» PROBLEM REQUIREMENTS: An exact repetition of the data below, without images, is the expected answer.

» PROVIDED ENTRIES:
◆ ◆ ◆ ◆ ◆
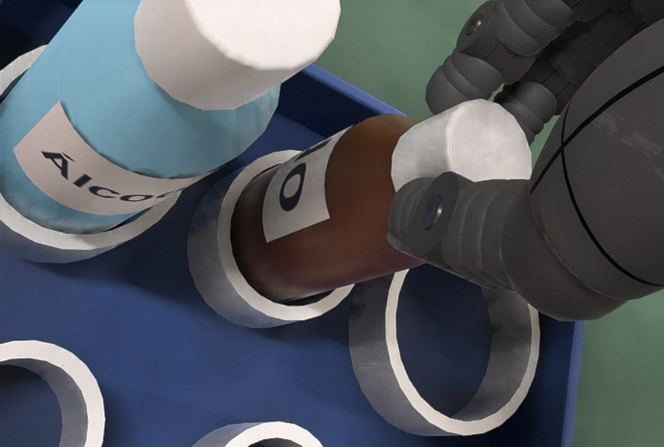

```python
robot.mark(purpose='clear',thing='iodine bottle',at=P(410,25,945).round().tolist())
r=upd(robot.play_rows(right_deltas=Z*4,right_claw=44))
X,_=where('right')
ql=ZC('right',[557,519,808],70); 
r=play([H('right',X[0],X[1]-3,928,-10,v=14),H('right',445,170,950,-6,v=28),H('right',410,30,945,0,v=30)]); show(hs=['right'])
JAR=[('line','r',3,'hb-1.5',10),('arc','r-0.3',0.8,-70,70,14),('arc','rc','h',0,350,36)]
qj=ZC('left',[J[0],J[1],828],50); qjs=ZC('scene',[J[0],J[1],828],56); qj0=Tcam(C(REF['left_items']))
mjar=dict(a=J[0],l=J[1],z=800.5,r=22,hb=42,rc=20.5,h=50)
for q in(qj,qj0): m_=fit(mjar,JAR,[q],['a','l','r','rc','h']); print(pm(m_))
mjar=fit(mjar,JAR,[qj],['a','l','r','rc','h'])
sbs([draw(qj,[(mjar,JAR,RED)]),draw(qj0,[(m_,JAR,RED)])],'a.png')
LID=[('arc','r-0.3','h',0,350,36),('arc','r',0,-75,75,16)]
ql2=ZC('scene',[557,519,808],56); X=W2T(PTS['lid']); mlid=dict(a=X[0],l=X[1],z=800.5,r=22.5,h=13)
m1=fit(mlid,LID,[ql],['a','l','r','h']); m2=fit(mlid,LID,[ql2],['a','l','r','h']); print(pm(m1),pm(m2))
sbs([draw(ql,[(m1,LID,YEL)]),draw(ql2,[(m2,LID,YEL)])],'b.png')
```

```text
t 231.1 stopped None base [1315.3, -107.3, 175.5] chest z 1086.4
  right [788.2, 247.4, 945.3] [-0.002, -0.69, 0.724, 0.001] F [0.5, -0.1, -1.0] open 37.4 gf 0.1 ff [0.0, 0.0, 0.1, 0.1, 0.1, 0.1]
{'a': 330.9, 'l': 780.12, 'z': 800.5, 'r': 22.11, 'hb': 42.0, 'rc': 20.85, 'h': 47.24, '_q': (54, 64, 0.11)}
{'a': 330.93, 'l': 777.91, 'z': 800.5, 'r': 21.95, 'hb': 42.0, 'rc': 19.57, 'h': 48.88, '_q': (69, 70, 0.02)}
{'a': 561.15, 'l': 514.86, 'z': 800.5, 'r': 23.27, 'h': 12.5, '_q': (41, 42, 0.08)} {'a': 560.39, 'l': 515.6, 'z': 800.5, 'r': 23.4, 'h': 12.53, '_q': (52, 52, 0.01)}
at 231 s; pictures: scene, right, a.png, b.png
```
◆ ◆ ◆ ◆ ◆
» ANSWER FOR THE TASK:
```python
robot.mark(purpose='clear',thing='iodine bottle',at=P(410,25,945).round().tolist())
r=upd(robot.play_rows(right_deltas=Z*4,right_claw=44))
X,_=where('right')
ql=ZC('right',[557,519,808],70); 
r=play([H('right',X[0],X[1]-3,928,-10,v=14),H('right',445,170,950,-6,v=28),H('right',410,30,945,0,v=30)]); show(hs=['right'])
JAR=[('line','r',3,'hb-1.5',10),('arc','r-0.3',0.8,-70,70,14),('arc','rc','h',0,350,36)]
qj=ZC('left',[J[0],J[1],828],50); qjs=ZC('scene',[J[0],J[1],828],56); qj0=Tcam(C(REF['left_items']))
mjar=dict(a=J[0],l=J[1],z=800.5,r=22,hb=42,rc=20.5,h=50)
for q in(qj,qj0): m_=fit(mjar,JAR,[q],['a','l','r','rc','h']); print(pm(m_))
mjar=fit(mjar,JAR,[qj],['a','l','r','rc','h'])
sbs([draw(qj,[(mjar,JAR,RED)]),draw(qj0,[(m_,JAR,RED)])],'a.png')
LID=[('arc','r-0.3','h',0,350,36),('arc','r',0,-75,75,16)]
ql2=ZC('scene',[557,519,808],56); X=W2T(PTS['lid']); mlid=dict(a=X[0],l=X[1],z=800.5,r=22.5,h=13)
m1=fit(mlid,LID,[ql],['a','l','r','h']); m2=fit(mlid,LID,[ql2],['a','l','r','h']); print(pm(m1),pm(m2))
sbs([draw(ql,[(m1,LID,YEL)]),draw(ql2,[(m2,LID,YEL)])],'b.png')
```

```text
t 231.1 stopped None base [1315.3, -107.3, 175.5] chest z 1086.4
  right [788.2, 247.4, 945.3] [-0.002, -0.69, 0.724, 0.001] F [0.5, -0.1, -1.0] open 37.4 gf 0.1 ff [0.0, 0.0, 0.1, 0.1, 0.1, 0.1]
{'a': 330.9, 'l': 780.12, 'z': 800.5, 'r': 22.11, 'hb': 42.0, 'rc': 20.85, 'h': 47.24, '_q': (54, 64, 0.11)}
{'a': 330.93, 'l': 777.91, 'z': 800.5, 'r': 21.95, 'hb': 42.0, 'rc': 19.57, 'h': 48.88, '_q': (69, 70, 0.02)}
{'a': 561.15, 'l': 514.86, 'z': 800.5, 'r': 23.27, 'h': 12.5, '_q': (41, 42, 0.08)} {'a': 560.39, 'l': 515.6, 'z': 800.5, 'r': 23.4, 'h': 12.53, '_q': (52, 52, 0.01)}
at 231 s; pictures: scene, right, a.png, b.png
```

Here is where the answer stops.